Bankruptcy, ill will plague Bryant
Margaret Cole expected great things when she went to work at the Anita Bryant Music Mansion, a plantation-style showplace with towering white columns and sparkling chandeliers set in the foothills of the Smoky Mountains.
“There’s something about the theater business that just gets in your blood,” she said.
The first to arrive in the morning and the last to leave at night, Cole, a 58-year-old Baptist, felt she was doing something good for the world: Anita Bryant, the show’s star, would belt out tunes from her ’50s and ’60s heyday, but the cornerstone of her act was a lengthy segment in which she preached her Christian beliefs.

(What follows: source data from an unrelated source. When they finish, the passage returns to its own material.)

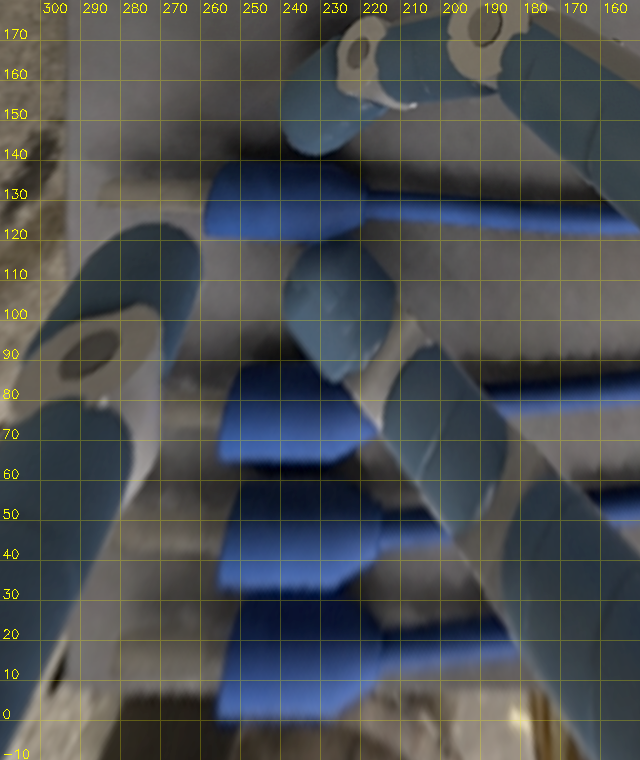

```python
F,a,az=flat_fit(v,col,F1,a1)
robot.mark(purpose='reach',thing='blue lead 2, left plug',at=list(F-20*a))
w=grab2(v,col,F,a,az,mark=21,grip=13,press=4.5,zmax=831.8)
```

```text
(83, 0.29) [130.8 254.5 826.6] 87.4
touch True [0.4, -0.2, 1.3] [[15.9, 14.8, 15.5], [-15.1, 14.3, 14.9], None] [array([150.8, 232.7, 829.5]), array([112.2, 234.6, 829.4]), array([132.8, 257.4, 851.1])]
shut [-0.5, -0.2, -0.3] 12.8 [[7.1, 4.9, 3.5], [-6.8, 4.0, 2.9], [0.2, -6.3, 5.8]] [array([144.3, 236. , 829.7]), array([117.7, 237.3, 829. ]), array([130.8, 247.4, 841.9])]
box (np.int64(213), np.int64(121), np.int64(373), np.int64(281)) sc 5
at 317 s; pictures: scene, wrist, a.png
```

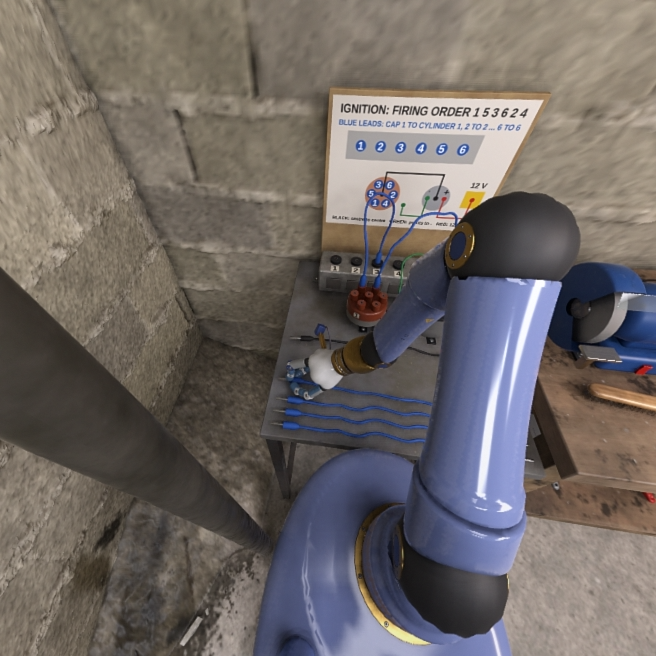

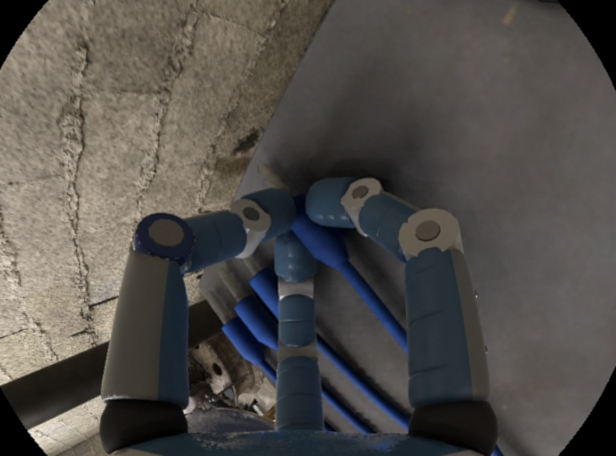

Attendance was so sparse some nights that the manager put employees in the seats to boost the cast’s morale. Cole, who worked in the ticket office, didn’t mind.
“I thank God daily I have a Christian place to work,” she told Tennessee labor investigators in August 2000. She scowled at locals who started to bad-mouth Bryant and Charlie Dry, the singer’s husband and business partner.
But even Cole gave up on the couple after six months of bounced paychecks and daily promises that God would bring forth new investors. She holds little hope of ever seeing more than $6,400 in missed pay.
Here in the hills of eastern Tennessee, the story is much the same for dozens of others who labored, often for weeks or months without pay, to produce Bryant’s jaunty, toe-tapping show, “Anita With Love.”
Twenty-five years after her famous antigay crusade in Florida ended a high-flying career, Bryant, 62, is known in three other states for not paying bills. She has spent the past few years in small entertainment capitals across the Bible Belt, gamely attempting a comeback but leaving bankruptcy and ill will in her wake.
It has been a long, difficult slide for Bryant, who, as a wholesome, 30-something singer in the 1970s, was proclaimed the “Most Admired Woman in America” by Good Housekeeping magazine three years running.